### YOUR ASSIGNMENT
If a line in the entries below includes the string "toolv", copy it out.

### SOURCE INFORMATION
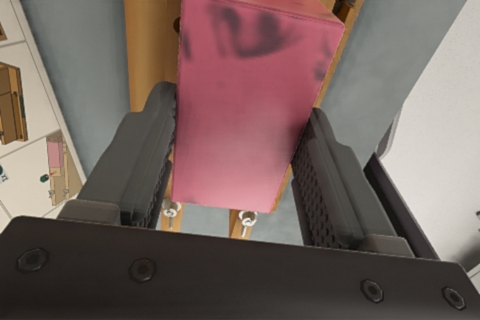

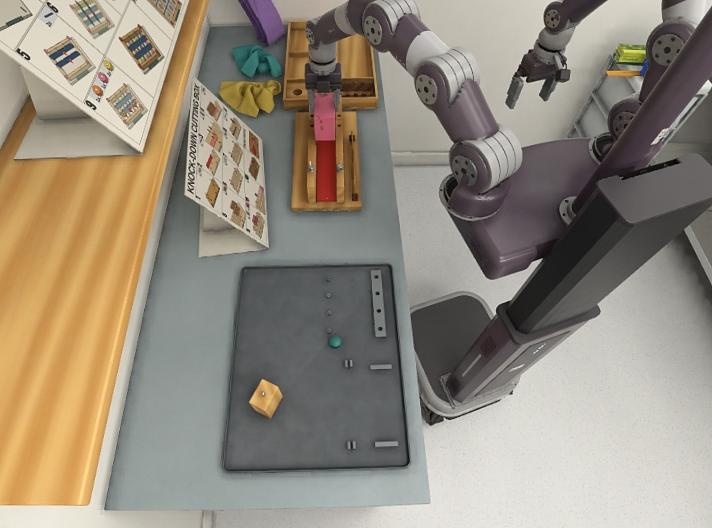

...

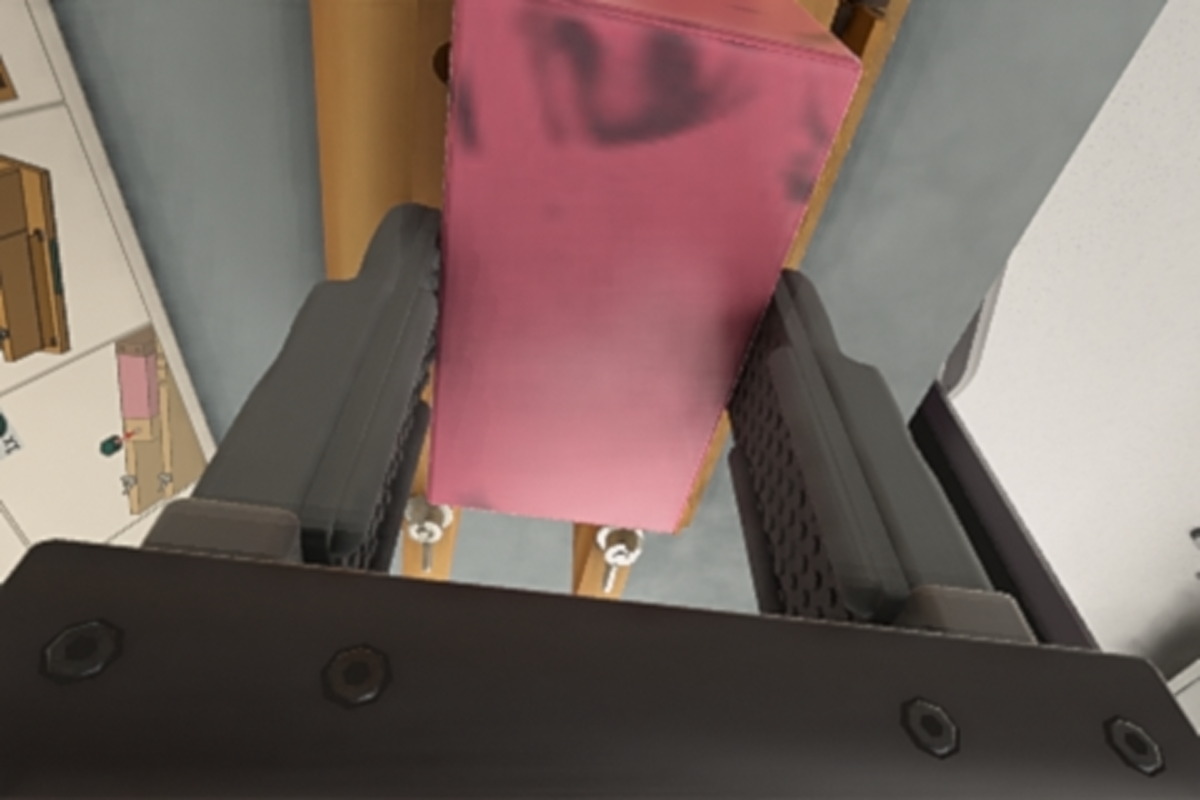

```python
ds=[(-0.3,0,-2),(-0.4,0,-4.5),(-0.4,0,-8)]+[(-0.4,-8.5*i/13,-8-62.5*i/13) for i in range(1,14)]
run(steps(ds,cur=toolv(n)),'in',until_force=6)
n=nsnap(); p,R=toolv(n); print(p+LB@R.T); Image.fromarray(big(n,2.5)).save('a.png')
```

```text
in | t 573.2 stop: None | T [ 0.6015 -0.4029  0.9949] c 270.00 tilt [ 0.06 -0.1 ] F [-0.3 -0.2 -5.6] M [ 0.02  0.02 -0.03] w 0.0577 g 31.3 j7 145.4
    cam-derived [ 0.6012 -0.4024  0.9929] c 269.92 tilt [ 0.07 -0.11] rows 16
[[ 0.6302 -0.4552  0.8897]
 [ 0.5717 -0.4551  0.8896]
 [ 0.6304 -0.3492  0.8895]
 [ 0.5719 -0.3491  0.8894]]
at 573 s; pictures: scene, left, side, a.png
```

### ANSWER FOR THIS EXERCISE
run(steps(ds,cur=toolv(n)),'in',until_force=6)
n=nsnap(); p,R=toolv(n); print(p+LB@R.T); Image.fromarray(big(n,2.5)).save('a.png')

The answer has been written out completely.